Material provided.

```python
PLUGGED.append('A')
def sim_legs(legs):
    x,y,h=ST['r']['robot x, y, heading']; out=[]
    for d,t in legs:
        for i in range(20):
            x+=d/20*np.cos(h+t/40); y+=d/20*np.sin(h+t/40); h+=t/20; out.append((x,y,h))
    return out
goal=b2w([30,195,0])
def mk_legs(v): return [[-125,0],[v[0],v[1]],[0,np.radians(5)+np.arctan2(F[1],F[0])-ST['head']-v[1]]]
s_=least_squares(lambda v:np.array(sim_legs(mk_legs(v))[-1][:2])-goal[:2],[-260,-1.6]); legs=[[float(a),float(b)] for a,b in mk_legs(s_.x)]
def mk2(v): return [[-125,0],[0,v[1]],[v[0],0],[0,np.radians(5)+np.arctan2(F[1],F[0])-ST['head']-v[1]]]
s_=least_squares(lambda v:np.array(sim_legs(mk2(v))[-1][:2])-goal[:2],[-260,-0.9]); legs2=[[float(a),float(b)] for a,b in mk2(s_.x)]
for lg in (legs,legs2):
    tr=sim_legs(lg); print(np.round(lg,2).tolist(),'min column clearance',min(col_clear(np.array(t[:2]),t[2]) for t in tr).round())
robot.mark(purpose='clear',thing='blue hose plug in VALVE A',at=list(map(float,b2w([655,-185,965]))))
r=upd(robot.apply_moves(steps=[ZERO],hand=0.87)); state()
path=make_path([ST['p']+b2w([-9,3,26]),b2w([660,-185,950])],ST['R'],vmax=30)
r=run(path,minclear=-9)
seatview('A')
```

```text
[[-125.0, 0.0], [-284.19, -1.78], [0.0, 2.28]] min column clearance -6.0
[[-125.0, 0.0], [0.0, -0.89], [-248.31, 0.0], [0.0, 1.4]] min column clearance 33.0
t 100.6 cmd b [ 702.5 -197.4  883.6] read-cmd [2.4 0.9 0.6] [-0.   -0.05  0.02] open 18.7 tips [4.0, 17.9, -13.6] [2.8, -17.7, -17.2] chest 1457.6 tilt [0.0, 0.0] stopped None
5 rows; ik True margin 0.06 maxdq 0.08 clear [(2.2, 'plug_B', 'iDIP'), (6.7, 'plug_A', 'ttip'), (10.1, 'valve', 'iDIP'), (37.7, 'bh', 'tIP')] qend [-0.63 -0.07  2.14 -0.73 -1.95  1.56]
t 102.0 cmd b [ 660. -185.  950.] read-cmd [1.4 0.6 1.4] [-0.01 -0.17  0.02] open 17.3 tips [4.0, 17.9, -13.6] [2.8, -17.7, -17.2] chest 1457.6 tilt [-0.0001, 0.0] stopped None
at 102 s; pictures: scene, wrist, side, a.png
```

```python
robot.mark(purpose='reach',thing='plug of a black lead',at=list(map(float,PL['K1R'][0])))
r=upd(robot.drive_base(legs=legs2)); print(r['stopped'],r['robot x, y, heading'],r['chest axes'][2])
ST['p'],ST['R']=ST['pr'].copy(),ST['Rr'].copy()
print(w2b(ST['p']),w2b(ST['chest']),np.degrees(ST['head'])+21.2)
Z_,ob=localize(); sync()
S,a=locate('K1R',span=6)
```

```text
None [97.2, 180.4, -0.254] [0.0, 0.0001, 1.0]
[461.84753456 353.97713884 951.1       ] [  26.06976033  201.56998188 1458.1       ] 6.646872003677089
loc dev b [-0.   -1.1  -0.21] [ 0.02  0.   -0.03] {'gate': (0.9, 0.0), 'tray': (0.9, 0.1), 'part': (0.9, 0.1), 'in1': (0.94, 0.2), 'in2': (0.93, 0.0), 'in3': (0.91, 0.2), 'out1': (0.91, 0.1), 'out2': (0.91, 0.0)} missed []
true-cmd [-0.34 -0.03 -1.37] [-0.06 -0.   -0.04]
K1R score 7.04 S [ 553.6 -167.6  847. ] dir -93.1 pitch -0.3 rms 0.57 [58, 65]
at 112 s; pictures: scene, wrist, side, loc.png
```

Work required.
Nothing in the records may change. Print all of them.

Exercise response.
```python
PLUGGED.append('A')
def sim_legs(legs):
    x,y,h=ST['r']['robot x, y, heading']; out=[]
    for d,t in legs:
        for i in range(20):
            x+=d/20*np.cos(h+t/40); y+=d/20*np.sin(h+t/40); h+=t/20; out.append((x,y,h))
    return out
goal=b2w([30,195,0])
def mk_legs(v): return [[-125,0],[v[0],v[1]],[0,np.radians(5)+np.arctan2(F[1],F[0])-ST['head']-v[1]]]
s_=least_squares(lambda v:np.array(sim_legs(mk_legs(v))[-1][:2])-goal[:2],[-260,-1.6]); legs=[[float(a),float(b)] for a,b in mk_legs(s_.x)]
def mk2(v): return [[-125,0],[0,v[1]],[v[0],0],[0,np.radians(5)+np.arctan2(F[1],F[0])-ST['head']-v[1]]]
s_=least_squares(lambda v:np.array(sim_legs(mk2(v))[-1][:2])-goal[:2],[-260,-0.9]); legs2=[[float(a),float(b)] for a,b in mk2(s_.x)]
for lg in (legs,legs2):
    tr=sim_legs(lg); print(np.round(lg,2).tolist(),'min column clearance',min(col_clear(np.array(t[:2]),t[2]) for t in tr).round())
robot.mark(purpose='clear',thing='blue hose plug in VALVE A',at=list(map(float,b2w([655,-185,965]))))
r=upd(robot.apply_moves(steps=[ZERO],hand=0.87)); state()
path=make_path([ST['p']+b2w([-9,3,26]),b2w([660,-185,950])],ST['R'],vmax=30)
r=run(path,minclear=-9)
seatview('A')
```

```text
[[-125.0, 0.0], [-284.19, -1.78], [0.0, 2.28]] min column clearance -6.0
[[-125.0, 0.0], [0.0, -0.89], [-248.31, 0.0], [0.0, 1.4]] min column clearance 33.0
t 100.6 cmd b [ 702.5 -197.4  883.6] read-cmd [2.4 0.9 0.6] [-0.   -0.05  0.02] open 18.7 tips [4.0, 17.9, -13.6] [2.8, -17.7, -17.2] chest 1457.6 tilt [0.0, 0.0] stopped None
5 rows; ik True margin 0.06 maxdq 0.08 clear [(2.2, 'plug_B', 'iDIP'), (6.7, 'plug_A', 'ttip'), (10.1, 'valve', 'iDIP'), (37.7, 'bh', 'tIP')] qend [-0.63 -0.07  2.14 -0.73 -1.95  1.56]
t 102.0 cmd b [ 660. -185.  950.] read-cmd [1.4 0.6 1.4] [-0.01 -0.17  0.02] open 17.3 tips [4.0, 17.9, -13.6] [2.8, -17.7, -17.2] chest 1457.6 tilt [-0.0001, 0.0] stopped None
at 102 s; pictures: scene, wrist, side, a.png
```

```python
robot.mark(purpose='reach',thing='plug of a black lead',at=list(map(float,PL['K1R'][0])))
r=upd(robot.drive_base(legs=legs2)); print(r['stopped'],r['robot x, y, heading'],r['chest axes'][2])
ST['p'],ST['R']=ST['pr'].copy(),ST['Rr'].copy()
print(w2b(ST['p']),w2b(ST['chest']),np.degrees(ST['head'])+21.2)
Z_,ob=localize(); sync()
S,a=locate('K1R',span=6)
```

```text
None [97.2, 180.4, -0.254] [0.0, 0.0001, 1.0]
[461.84753456 353.97713884 951.1       ] [  26.06976033  201.56998188 1458.1       ] 6.646872003677089
loc dev b [-0.   -1.1  -0.21] [ 0.02  0.   -0.03] {'gate': (0.9, 0.0), 'tray': (0.9, 0.1), 'part': (0.9, 0.1), 'in1': (0.94, 0.2), 'in2': (0.93, 0.0), 'in3': (0.91, 0.2), 'out1': (0.91, 0.1), 'out2': (0.91, 0.0)} missed []
true-cmd [-0.34 -0.03 -1.37] [-0.06 -0.   -0.04]
K1R score 7.04 S [ 553.6 -167.6  847. ] dir -93.1 pitch -0.3 rms 0.57 [58, 65]
at 112 s; pictures: scene, wrist, side, loc.png
```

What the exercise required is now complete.